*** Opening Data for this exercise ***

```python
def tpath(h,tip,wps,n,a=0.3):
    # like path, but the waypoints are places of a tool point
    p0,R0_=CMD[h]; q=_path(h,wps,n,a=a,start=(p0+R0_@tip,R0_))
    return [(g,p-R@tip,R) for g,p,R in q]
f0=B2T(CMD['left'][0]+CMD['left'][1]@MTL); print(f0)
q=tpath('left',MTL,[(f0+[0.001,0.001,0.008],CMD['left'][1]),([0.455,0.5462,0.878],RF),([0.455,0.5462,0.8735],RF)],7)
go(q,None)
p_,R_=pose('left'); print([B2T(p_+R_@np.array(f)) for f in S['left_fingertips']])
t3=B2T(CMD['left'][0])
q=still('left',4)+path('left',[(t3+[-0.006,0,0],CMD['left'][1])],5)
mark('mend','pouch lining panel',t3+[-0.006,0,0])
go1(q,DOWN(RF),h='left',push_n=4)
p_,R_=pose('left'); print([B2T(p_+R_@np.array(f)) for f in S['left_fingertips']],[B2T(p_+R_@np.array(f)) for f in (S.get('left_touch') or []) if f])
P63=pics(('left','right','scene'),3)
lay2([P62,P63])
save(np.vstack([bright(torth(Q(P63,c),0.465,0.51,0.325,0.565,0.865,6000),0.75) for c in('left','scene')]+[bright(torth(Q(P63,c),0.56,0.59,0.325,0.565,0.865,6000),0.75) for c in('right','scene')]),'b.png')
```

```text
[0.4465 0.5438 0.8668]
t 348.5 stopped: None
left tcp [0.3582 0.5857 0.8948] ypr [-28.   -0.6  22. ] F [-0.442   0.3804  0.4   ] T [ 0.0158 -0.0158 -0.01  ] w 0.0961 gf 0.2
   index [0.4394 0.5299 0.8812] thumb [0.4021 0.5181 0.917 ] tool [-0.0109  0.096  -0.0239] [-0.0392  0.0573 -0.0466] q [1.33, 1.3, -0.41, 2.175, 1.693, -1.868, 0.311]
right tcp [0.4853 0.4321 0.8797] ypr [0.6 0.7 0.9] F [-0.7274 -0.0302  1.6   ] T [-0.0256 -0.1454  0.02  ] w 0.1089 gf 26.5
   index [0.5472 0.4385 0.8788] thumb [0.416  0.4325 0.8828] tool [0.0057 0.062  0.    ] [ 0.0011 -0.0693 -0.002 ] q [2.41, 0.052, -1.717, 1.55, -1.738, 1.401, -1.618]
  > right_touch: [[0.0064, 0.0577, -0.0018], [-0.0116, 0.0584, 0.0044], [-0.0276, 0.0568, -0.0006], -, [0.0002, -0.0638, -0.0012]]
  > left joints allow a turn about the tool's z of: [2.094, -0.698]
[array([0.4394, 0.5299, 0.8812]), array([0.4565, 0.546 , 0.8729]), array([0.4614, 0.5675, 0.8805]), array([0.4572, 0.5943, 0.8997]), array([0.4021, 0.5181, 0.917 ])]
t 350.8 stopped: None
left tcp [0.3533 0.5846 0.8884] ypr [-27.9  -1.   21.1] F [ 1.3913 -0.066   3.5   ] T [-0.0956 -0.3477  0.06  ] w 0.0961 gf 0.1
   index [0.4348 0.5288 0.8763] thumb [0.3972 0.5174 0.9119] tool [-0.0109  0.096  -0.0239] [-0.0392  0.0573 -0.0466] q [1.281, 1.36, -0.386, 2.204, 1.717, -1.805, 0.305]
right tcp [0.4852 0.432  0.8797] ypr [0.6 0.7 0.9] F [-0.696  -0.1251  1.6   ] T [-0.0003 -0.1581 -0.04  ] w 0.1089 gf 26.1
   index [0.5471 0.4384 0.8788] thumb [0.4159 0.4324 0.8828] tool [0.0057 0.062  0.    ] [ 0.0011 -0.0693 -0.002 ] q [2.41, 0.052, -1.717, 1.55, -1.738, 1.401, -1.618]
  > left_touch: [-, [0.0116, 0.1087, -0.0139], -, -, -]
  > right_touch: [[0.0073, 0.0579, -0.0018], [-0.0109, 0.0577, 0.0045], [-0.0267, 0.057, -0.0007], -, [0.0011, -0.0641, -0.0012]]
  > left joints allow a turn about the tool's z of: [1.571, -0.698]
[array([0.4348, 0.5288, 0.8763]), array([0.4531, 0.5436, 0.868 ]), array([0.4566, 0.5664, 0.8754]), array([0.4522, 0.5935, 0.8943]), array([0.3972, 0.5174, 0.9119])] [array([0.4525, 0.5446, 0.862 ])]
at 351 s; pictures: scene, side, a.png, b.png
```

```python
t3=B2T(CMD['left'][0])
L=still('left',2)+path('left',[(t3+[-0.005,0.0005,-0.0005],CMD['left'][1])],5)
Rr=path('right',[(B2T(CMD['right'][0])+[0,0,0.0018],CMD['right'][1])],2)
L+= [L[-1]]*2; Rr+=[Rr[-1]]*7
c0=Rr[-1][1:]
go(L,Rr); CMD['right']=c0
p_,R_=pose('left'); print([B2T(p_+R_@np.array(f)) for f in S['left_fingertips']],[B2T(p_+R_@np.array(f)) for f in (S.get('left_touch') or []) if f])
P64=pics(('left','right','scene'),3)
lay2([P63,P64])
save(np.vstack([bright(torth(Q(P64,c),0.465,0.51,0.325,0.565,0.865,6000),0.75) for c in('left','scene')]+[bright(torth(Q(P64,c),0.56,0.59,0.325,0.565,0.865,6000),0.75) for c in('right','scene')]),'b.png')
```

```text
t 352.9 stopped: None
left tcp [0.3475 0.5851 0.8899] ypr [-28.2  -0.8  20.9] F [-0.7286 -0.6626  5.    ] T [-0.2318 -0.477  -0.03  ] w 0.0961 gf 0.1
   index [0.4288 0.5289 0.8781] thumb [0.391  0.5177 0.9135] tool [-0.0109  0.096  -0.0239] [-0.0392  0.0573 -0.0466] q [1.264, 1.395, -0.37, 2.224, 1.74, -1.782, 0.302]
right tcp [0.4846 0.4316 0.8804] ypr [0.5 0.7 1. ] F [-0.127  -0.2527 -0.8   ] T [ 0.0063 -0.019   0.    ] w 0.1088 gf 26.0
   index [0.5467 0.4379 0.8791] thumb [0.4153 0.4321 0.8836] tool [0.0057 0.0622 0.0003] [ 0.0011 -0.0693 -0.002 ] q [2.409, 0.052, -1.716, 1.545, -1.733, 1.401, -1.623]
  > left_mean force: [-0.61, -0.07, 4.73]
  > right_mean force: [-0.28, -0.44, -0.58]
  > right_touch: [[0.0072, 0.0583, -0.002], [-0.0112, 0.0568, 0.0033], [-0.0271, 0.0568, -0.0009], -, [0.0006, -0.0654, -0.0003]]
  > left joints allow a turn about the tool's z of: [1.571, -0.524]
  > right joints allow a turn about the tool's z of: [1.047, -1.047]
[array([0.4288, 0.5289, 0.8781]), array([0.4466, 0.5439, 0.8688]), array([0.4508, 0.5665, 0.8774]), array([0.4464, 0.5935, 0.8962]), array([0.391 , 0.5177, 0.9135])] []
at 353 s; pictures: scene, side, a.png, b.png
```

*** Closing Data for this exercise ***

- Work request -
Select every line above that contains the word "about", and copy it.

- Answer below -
  > left joints allow a turn about the tool's z of: [2.094, -0.698]
  > left joints allow a turn about the tool's z of: [1.571, -0.698]
  > left joints allow a turn about the tool's z of: [1.571, -0.524]
  > right joints allow a turn about the tool's z of: [1.047, -1.047]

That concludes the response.